Jacarezinho, por exemplo, deve ser usado como parâmetro no que diz respeito à realização de eventos culturais. O Fejacan (Festival Jacarezinhense da Canção) e o EnCena são acontecimentos tradicionais de reconhecimento nacional. Enquanto o primeiro atrai músicos de toda a parte do País e sempre conta com um grande nome da música brasileira, o segundo traz à região atores e companhias teatrais consagrados para quatro dias de apresentações.
Claro que nem todas as prefeituras do Norte Pioneiro têm condições financeiras de custear eventos desse nível, e é aí que entra um trabalho baseado no esforço do departamento, caso de Ribeirão Claro. Lá são promovidas oficinas, festivais, concursos, exposições de artistas entre uma série de atividades voltadas para o incentivo da cultura, de variadas formas. “O segredo é o esforço.

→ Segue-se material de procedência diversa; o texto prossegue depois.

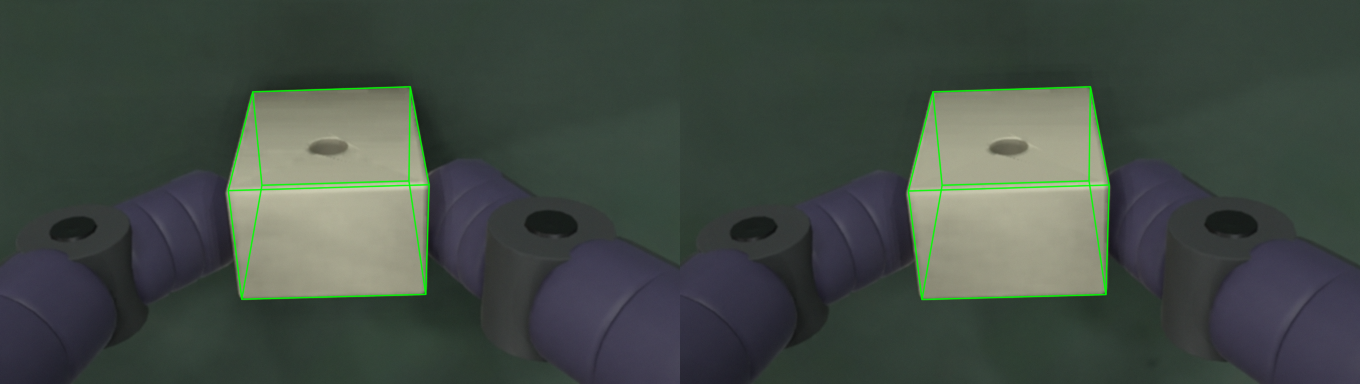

Culpar a falta de interesse da população ou a falta de recursos é muito fácil, o que os departamentos de Cultura precisam fazer é agir”, afirma Narda Jorosky, chefe do departamento de Cultura de Ribeirão Claro. “Aqui nós temos apoio total do prefeito Maurício, mas quando não há esse apoio não se pode ficar refém, tem que buscar formas de agir”, sugere.
“Esse panorama só vai mudar quando as pessoas tomarem consciência da importância que a cultura tem”, prevê Narda, se referindo não apenas aos gestores municipais, mas à população como um todo. “Nós oferecemos dezenas de atividades para a população. É um trabalho difícil, muitas vezes não se dá a importância necessária, mas com o tempo vai aparecendo uma mudança de como as pessoas enxergam as questões culturais e vão aprendendo a dar mais valor”, completa.
Siqueira Campos, por sua vez, é uma cidade com contrastes no segmento cultura. Se por um lado é o único município da Amunorpi (Associação dos Municípios do Norte Pioneiro) que tem um museu, também conta com uma casa da cultura que há mais de 10 anos teve sua construção paralisada e nunca mais retomada. A obra, imponente e que poderia ser uma referência em toda região, atualmente é usado como refugio por moradores de rua e usuários de drogas.
O espaço onde seria o auditório está tomado por lixo – assim como boa parte das outras dependências. O que seria o saguão de entrada tem um aspecto que se aproxima a um bar abandonado, com bitucas de cigarro, copos e garrafas quebradas.
Para o recém empossado chefe do departamento de Cultura de Siqueira Campos, Arnaldo Luskla, a conclusão dessa obra é uma das prioridades. “A prefeitura já está fazendo um levantamento técnico sobre as condições do lugar e do que seria necessário para terminar essa obra, que é um antigo sonho dos moradores daqui. A partir daí vamos atrás de recursos para concluir a construção da casa da cultura”, promete.
Contudo, os planos de Luska vão bem além de reformas físicas (incluindo a reforma do Museu Histórico de Siqueira Campos, que deve acontecer ainda este ano). O chefe do departamento quer a democratização da cultura no município. “Queremos interagir com a população para promover eventos e atividades que respeitem as tradições do nosso povo e que ao mesmo tempo possa enriquecer culturalmente nossa cidade”, explica. “Além disso atender os pedidos da população”.
Para isso, Luska pretende criar o Plano Municipal de Cultura e o Conselho Municipal de Cultura, ferramentas que deverão ser atuantes durante sua gestão à frente do departamento, e sugerir uma maior interação entre os departamentos de toda a região. “Precisamos trocar mais experiências, promover eventos interligados e lutar para diminuir essa pobreza cultural que hoje infelizmente é uma realidade no Norte Pioneiro”.